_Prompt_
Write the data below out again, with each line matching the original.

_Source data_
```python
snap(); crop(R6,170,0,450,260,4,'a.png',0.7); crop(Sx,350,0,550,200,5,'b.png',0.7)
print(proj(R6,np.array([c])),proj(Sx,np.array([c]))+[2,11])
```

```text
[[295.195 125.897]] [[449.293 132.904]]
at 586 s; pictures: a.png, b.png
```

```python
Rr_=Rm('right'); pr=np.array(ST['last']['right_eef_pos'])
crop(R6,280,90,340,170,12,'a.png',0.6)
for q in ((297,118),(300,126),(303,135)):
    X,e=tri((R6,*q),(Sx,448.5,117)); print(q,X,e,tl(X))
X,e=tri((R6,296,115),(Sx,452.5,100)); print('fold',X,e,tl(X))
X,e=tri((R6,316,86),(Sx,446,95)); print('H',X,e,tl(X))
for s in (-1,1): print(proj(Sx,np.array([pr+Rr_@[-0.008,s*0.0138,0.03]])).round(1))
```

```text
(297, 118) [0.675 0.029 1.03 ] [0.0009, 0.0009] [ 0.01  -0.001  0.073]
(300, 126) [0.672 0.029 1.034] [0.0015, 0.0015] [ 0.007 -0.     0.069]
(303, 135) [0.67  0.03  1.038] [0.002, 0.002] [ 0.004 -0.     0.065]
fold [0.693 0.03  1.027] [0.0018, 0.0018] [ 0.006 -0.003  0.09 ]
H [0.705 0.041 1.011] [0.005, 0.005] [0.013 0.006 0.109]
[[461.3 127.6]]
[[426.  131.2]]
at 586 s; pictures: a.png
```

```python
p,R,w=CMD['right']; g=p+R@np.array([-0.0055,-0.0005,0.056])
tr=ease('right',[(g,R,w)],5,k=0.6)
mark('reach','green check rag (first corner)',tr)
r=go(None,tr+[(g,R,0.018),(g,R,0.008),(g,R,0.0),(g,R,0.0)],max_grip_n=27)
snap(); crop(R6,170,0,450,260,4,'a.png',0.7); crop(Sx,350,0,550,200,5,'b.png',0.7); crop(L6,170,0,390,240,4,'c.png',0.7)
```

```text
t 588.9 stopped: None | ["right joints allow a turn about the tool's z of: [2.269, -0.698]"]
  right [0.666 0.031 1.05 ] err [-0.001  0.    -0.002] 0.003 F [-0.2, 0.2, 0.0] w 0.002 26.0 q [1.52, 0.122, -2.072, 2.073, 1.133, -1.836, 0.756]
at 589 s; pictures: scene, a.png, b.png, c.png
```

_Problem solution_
```python
snap(); crop(R6,170,0,450,260,4,'a.png',0.7); crop(Sx,350,0,550,200,5,'b.png',0.7)
print(proj(R6,np.array([c])),proj(Sx,np.array([c]))+[2,11])
```

```text
[[295.195 125.897]] [[449.293 132.904]]
at 586 s; pictures: a.png, b.png
```

```python
Rr_=Rm('right'); pr=np.array(ST['last']['right_eef_pos'])
crop(R6,280,90,340,170,12,'a.png',0.6)
for q in ((297,118),(300,126),(303,135)):
    X,e=tri((R6,*q),(Sx,448.5,117)); print(q,X,e,tl(X))
X,e=tri((R6,296,115),(Sx,452.5,100)); print('fold',X,e,tl(X))
X,e=tri((R6,316,86),(Sx,446,95)); print('H',X,e,tl(X))
for s in (-1,1): print(proj(Sx,np.array([pr+Rr_@[-0.008,s*0.0138,0.03]])).round(1))
```

```text
(297, 118) [0.675 0.029 1.03 ] [0.0009, 0.0009] [ 0.01  -0.001  0.073]
(300, 126) [0.672 0.029 1.034] [0.0015, 0.0015] [ 0.007 -0.     0.069]
(303, 135) [0.67  0.03  1.038] [0.002, 0.002] [ 0.004 -0.     0.065]
fold [0.693 0.03  1.027] [0.0018, 0.0018] [ 0.006 -0.003  0.09 ]
H [0.705 0.041 1.011] [0.005, 0.005] [0.013 0.006 0.109]
[[461.3 127.6]]
[[426.  131.2]]
at 586 s; pictures: a.png
```

```python
p,R,w=CMD['right']; g=p+R@np.array([-0.0055,-0.0005,0.056])
tr=ease('right',[(g,R,w)],5,k=0.6)
mark('reach','green check rag (first corner)',tr)
r=go(None,tr+[(g,R,0.018),(g,R,0.008),(g,R,0.0),(g,R,0.0)],max_grip_n=27)
snap(); crop(R6,170,0,450,260,4,'a.png',0.7); crop(Sx,350,0,550,200,5,'b.png',0.7); crop(L6,170,0,390,240,4,'c.png',0.7)
```

```text
t 588.9 stopped: None | ["right joints allow a turn about the tool's z of: [2.269, -0.698]"]
  right [0.666 0.031 1.05 ] err [-0.001  0.    -0.002] 0.003 F [-0.2, 0.2, 0.0] w 0.002 26.0 q [1.52, 0.122, -2.072, 2.073, 1.133, -1.836, 0.756]
at 589 s; pictures: scene, a.png, b.png, c.png
```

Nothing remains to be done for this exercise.